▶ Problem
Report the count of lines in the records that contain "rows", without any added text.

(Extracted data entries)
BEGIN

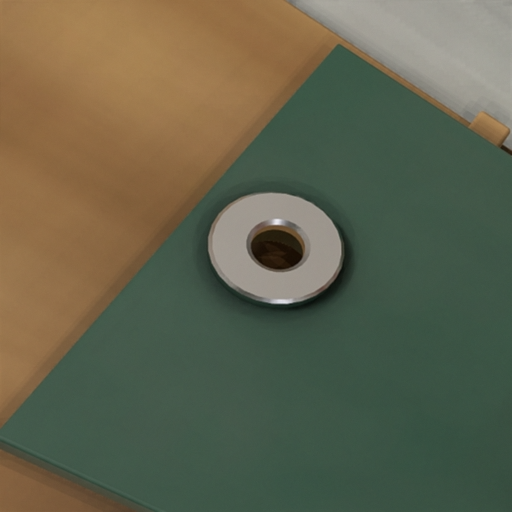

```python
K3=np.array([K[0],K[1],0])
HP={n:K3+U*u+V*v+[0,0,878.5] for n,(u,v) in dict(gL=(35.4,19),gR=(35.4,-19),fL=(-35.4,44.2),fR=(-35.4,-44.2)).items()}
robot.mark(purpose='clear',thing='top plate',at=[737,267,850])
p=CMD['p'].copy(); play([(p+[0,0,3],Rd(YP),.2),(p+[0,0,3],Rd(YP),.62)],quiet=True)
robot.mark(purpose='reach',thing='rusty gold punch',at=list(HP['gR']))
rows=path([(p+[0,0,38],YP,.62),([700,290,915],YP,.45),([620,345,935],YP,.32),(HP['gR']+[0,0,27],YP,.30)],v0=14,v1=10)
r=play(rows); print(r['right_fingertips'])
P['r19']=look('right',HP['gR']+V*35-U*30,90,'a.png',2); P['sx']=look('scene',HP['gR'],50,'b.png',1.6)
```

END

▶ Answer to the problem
2